Nesta segunda, 15 de dezembro de 2025, a Oncoclínicas (ONCO3) comunicou que, segundo sua gestora CBSF Trust, as cotas do FIP Tessália foram transferidas do Banco Master S.A. para o BRB – Banco de Brasília S.A. O Tessália detém 100% das cotas do FIP Quíron e ambos são acionistas da companhia. A empresa ressaltou que não recebeu, até o momento, comunicação formal do Banco Master e/ou do BRB nos termos do art. 12 da RCVM 44 e que diligenciará por mais informações, mantendo o mercado informado. O informe dá continuidade aos fatos relevantes de 22/10 e 18/11, inserindo-se no capítulo societário aberto pelo evento de crédito do Master.

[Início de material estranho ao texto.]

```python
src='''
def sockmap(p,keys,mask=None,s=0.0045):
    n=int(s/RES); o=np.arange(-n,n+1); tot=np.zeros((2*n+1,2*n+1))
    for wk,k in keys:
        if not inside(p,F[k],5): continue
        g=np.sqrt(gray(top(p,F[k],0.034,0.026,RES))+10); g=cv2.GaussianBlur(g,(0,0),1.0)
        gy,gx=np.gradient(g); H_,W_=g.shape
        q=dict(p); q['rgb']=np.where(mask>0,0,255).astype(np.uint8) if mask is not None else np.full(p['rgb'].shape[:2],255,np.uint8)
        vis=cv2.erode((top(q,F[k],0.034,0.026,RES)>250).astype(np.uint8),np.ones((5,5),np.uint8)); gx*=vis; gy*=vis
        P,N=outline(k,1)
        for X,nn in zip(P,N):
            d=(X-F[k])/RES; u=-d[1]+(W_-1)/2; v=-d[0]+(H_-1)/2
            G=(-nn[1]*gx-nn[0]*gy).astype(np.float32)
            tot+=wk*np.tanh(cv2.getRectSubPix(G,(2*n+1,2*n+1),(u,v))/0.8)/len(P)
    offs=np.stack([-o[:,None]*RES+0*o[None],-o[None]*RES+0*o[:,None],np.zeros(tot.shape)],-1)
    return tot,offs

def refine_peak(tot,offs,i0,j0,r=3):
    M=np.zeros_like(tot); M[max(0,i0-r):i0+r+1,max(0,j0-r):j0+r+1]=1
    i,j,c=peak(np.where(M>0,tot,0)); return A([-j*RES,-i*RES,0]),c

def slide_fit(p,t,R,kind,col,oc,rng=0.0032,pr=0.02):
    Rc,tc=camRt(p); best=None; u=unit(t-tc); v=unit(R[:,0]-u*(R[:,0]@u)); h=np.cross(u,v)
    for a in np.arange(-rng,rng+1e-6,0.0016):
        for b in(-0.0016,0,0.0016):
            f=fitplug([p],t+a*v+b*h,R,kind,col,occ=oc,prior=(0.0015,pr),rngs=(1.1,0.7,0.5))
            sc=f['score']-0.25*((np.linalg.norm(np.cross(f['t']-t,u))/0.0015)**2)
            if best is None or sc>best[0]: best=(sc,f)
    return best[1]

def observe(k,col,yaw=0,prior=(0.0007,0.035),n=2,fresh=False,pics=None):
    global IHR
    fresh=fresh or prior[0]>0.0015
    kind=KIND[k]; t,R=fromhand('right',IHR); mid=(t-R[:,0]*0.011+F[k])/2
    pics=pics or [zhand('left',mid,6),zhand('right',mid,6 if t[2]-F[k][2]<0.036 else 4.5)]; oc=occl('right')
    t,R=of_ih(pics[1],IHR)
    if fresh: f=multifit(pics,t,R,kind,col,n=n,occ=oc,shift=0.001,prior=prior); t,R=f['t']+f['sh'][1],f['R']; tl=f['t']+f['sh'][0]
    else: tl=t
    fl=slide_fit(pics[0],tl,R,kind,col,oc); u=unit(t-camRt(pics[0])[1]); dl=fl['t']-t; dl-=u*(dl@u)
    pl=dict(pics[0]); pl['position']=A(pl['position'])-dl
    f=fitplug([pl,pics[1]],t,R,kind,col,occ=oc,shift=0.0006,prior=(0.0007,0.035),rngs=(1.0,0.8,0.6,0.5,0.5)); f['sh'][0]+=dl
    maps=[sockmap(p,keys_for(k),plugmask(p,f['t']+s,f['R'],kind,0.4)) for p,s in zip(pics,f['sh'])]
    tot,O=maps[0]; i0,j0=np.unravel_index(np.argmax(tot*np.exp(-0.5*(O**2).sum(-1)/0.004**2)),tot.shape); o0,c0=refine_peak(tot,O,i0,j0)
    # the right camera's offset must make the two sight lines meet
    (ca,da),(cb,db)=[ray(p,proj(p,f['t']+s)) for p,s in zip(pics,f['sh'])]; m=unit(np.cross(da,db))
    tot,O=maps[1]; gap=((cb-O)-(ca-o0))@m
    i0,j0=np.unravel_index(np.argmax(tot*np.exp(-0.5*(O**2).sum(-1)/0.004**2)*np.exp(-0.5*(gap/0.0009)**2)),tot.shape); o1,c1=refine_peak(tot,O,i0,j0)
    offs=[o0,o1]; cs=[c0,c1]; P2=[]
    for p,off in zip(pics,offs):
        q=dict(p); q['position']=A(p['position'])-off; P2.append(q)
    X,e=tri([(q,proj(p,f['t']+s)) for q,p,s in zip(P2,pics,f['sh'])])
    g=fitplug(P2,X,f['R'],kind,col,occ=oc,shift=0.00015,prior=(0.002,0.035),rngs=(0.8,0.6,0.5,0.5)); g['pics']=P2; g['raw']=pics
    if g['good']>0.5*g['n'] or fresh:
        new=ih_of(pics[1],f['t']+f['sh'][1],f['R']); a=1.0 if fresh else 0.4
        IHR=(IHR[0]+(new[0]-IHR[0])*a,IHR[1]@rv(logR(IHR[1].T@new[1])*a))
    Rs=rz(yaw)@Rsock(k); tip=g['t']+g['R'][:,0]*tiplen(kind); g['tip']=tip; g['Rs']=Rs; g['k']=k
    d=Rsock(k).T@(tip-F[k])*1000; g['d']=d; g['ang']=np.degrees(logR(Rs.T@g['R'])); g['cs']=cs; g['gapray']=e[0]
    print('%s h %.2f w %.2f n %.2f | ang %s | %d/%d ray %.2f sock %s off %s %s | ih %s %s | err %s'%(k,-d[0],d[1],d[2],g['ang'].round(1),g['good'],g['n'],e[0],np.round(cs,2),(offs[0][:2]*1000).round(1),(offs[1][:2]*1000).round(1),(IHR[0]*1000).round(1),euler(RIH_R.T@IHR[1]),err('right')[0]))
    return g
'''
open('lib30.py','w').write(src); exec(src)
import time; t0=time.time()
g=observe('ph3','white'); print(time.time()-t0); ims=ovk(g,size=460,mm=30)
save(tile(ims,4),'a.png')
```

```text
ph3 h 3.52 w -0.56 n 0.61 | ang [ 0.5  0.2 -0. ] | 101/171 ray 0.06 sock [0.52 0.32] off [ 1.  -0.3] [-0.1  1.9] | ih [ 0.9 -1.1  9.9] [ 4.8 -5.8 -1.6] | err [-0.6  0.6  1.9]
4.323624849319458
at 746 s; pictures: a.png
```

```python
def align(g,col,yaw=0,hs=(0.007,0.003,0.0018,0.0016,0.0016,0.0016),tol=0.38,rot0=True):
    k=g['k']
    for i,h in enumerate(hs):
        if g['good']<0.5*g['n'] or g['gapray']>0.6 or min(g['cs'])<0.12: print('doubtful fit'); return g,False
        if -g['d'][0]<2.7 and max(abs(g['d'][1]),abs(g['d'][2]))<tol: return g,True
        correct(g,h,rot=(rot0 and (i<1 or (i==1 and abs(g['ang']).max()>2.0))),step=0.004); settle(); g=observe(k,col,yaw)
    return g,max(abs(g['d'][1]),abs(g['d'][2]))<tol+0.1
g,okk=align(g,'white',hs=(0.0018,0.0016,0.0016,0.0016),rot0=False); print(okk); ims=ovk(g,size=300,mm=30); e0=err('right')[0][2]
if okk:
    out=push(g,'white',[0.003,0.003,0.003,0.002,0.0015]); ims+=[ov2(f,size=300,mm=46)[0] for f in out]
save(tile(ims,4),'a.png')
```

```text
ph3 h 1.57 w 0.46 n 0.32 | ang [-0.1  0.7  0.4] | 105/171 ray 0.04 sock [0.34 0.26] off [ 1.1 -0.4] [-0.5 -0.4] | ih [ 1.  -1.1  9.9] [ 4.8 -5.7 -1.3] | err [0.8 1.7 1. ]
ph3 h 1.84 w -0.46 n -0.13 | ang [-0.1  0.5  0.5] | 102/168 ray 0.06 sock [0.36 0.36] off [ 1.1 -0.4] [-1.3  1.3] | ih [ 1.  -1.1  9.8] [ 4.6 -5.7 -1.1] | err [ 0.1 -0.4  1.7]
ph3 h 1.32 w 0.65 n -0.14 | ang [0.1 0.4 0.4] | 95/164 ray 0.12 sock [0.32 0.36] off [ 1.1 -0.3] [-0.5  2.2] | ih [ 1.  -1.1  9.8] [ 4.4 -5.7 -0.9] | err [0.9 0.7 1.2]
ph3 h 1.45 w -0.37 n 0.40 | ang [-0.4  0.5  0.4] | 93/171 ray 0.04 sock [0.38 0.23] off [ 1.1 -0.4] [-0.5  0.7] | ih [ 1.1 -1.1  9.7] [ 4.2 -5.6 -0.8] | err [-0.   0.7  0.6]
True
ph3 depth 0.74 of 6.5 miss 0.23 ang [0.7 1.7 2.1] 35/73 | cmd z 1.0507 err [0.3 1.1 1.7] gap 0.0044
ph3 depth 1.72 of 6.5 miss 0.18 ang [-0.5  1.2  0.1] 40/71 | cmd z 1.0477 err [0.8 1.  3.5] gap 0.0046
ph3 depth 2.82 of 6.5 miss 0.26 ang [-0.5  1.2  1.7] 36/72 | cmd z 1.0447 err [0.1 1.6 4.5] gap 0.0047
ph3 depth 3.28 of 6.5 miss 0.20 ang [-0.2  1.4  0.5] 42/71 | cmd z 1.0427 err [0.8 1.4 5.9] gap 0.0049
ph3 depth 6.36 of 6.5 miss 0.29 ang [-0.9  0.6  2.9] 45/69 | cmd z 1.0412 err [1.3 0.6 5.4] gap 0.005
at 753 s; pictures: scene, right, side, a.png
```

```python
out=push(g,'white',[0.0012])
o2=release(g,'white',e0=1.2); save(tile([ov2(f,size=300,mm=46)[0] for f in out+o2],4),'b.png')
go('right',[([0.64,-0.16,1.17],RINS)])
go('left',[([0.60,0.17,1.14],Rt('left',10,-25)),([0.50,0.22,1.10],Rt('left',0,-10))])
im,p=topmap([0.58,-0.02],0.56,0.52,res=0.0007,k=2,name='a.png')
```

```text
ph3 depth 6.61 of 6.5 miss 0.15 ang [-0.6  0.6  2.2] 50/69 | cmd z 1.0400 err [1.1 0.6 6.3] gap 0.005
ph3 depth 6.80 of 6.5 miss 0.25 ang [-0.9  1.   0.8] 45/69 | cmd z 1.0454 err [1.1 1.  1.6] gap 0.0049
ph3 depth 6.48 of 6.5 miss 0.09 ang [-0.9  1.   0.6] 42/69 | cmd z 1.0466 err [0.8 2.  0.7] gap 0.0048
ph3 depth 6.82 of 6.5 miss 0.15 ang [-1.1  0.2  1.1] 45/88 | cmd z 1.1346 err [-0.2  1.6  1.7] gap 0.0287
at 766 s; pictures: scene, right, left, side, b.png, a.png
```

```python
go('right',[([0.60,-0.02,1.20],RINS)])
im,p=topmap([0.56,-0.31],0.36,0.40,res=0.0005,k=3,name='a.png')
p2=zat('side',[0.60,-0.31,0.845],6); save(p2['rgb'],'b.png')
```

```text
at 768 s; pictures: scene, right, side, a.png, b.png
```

Do ponto de vista de encadeamento, o desdobramento de hoje guarda relação com o choque de crédito no sistema e com o Instrumento de Repactuação assinado pela companhia. Na ocasião, a administração explicitou que tomaria medidas cabíveis, incluindo a formalização e o exercício de opção de compra das cotas dos FIPs Tessália e Quíron, ambos detentores de ações da Oncoclínicas — contexto que ajuda a interpretar a atual transferência de titularidade de cotas e seus potenciais efeitos sobre a estrutura societária. Esse pano de fundo foi detalhado na liquidação do Banco Master e opção de compra das cotas dos FIPs Tessália e Quíron.
Em paralelo, o reforço de capital concluído em novembro criou amortecedores para atravessar 2025–2026 com menor risco financeiro e maior previsibilidade, o que reduz a assimetria quando eventos societários e de crédito correm em paralelo. A capitalização também ampliou a base acionária e organizou a opcionalidade via bônus por 24 meses, estabelecendo um cenário em que mudanças na titularidade de cotas de FIPs e ajustes de exposição de investidores podem ocorrer sem alterar, de imediato, a direção estratégica. Esse arco financeiro-societário é a moldura em que se insere a notícia de hoje, conforme a homologação do aumento de capital de R$ 1,4 bi e resiliência a choques de crédito.
Por fim, há um vetor de governança regulatória a monitorar. A companhia destacou a ausência de comunicação formal sob o art. 12 da RCVM 44 sobre a transferência indireta de ações, documento que, em situações análogas, tem sido utilizado por investidores relevantes para atualizar participações, esclarecer intenções e registrar neutralidade de controle. Esse padrão ficou evidente na comunicação de Josephina III e Centaurus sob o art. 12 da RCVM 44, que ilustra o fluxo esperado de disclosure. Até que BRB, Master ou demais envolvidos se manifestem nos mesmos termos, o risco principal é de assimetria informacional temporária; a diligência anunciada pela Oncoclínicas e eventuais comunicações dos titulares deverão esclarecer a natureza da transferência e seus impactos práticos na governança e no capital votante.